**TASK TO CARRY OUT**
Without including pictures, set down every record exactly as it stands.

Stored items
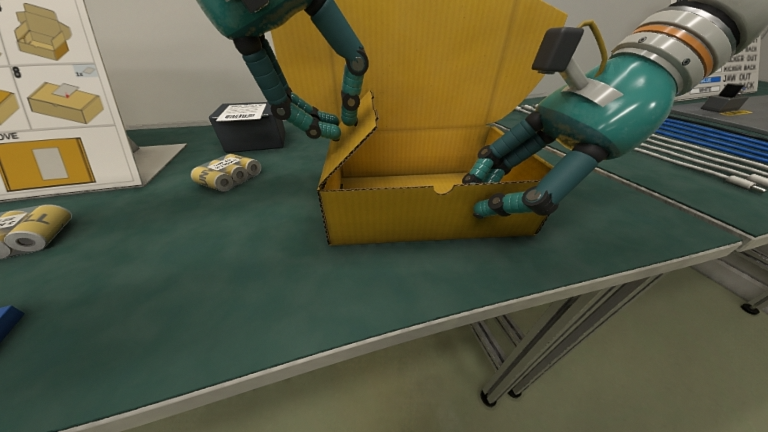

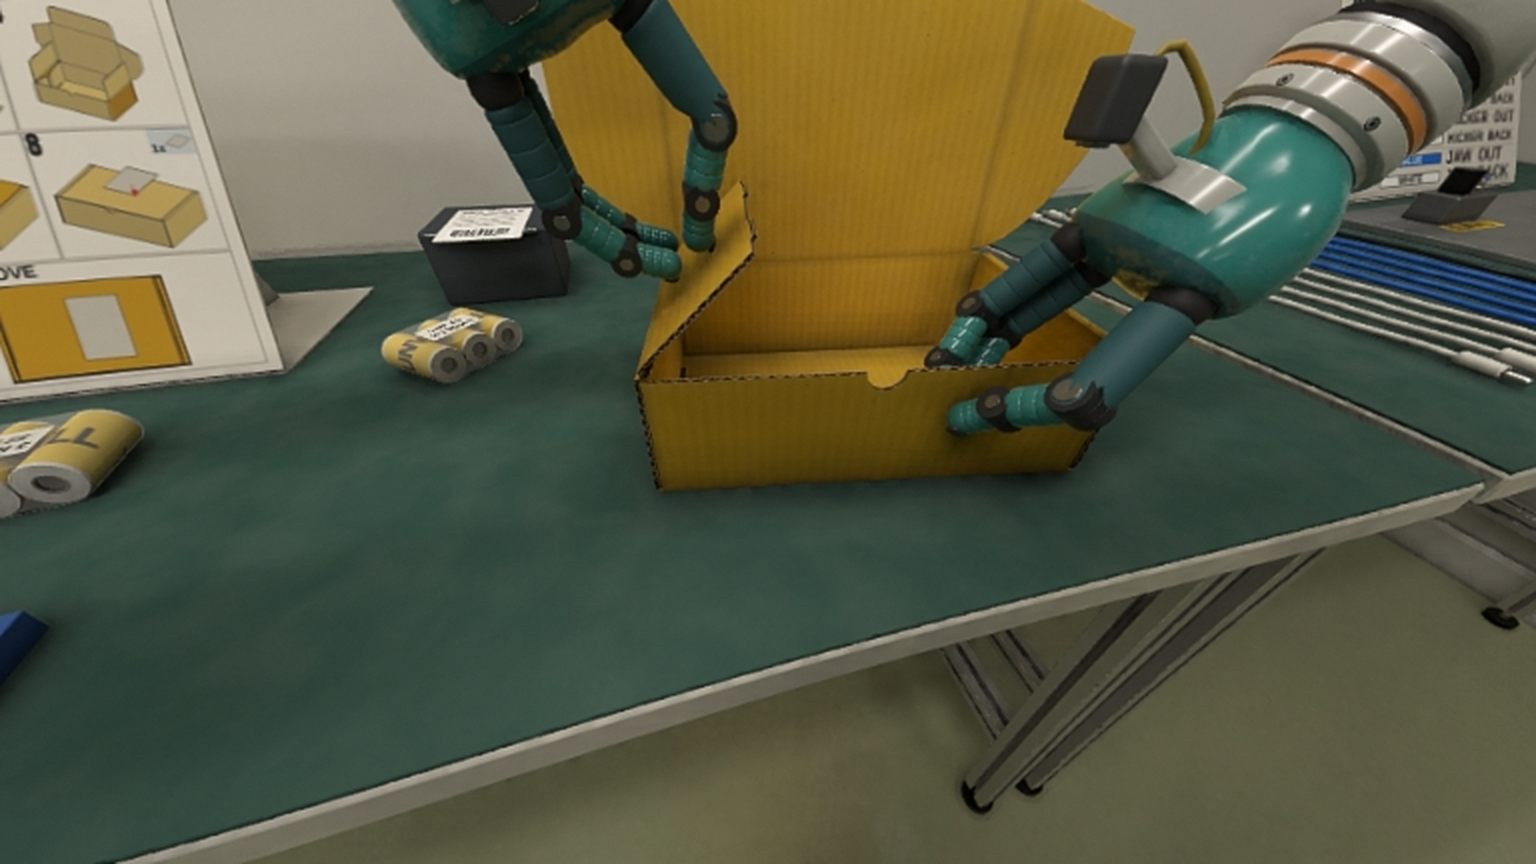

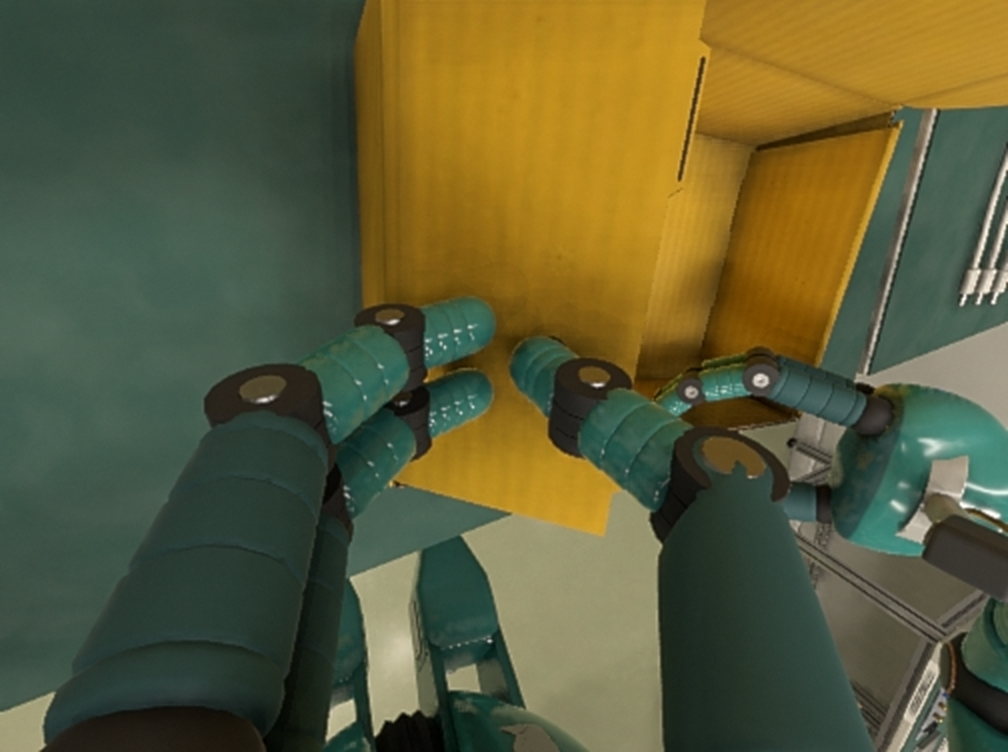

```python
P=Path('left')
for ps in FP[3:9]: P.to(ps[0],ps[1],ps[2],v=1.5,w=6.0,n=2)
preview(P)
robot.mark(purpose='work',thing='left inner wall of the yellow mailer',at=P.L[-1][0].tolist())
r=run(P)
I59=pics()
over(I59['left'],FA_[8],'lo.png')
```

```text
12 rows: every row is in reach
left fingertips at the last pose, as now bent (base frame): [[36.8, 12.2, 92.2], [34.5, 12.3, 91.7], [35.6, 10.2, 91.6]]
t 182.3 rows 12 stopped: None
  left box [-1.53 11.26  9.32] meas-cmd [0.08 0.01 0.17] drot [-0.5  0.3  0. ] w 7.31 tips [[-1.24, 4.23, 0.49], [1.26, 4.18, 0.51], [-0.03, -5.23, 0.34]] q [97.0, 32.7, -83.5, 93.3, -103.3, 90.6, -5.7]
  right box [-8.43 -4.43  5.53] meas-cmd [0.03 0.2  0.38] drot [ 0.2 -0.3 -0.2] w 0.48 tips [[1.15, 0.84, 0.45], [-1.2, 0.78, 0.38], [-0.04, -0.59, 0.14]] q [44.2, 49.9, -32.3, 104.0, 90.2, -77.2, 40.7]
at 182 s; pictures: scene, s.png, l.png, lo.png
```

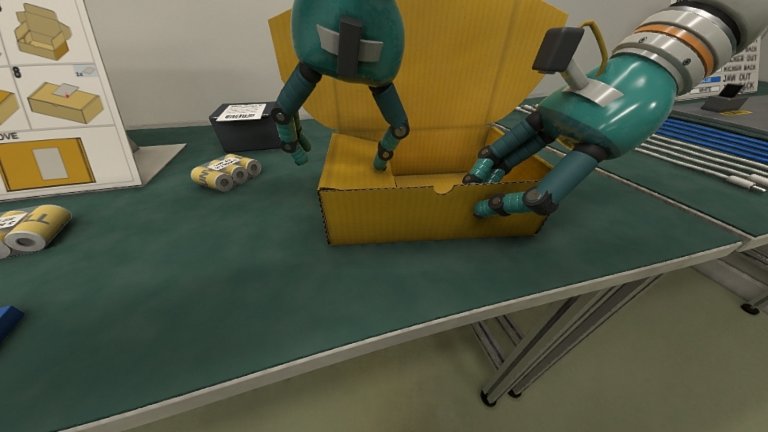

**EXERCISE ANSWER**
```python
P=Path('left')
for ps in FP[3:9]: P.to(ps[0],ps[1],ps[2],v=1.5,w=6.0,n=2)
preview(P)
robot.mark(purpose='work',thing='left inner wall of the yellow mailer',at=P.L[-1][0].tolist())
r=run(P)
I59=pics()
over(I59['left'],FA_[8],'lo.png')
```

```text
12 rows: every row is in reach
left fingertips at the last pose, as now bent (base frame): [[36.8, 12.2, 92.2], [34.5, 12.3, 91.7], [35.6, 10.2, 91.6]]
t 182.3 rows 12 stopped: None
  left box [-1.53 11.26  9.32] meas-cmd [0.08 0.01 0.17] drot [-0.5  0.3  0. ] w 7.31 tips [[-1.24, 4.23, 0.49], [1.26, 4.18, 0.51], [-0.03, -5.23, 0.34]] q [97.0, 32.7, -83.5, 93.3, -103.3, 90.6, -5.7]
  right box [-8.43 -4.43  5.53] meas-cmd [0.03 0.2  0.38] drot [ 0.2 -0.3 -0.2] w 0.48 tips [[1.15, 0.84, 0.45], [-1.2, 0.78, 0.38], [-0.04, -0.59, 0.14]] q [44.2, 49.9, -32.3, 104.0, 90.2, -77.2, 40.7]
at 182 s; pictures: scene, s.png, l.png, lo.png
```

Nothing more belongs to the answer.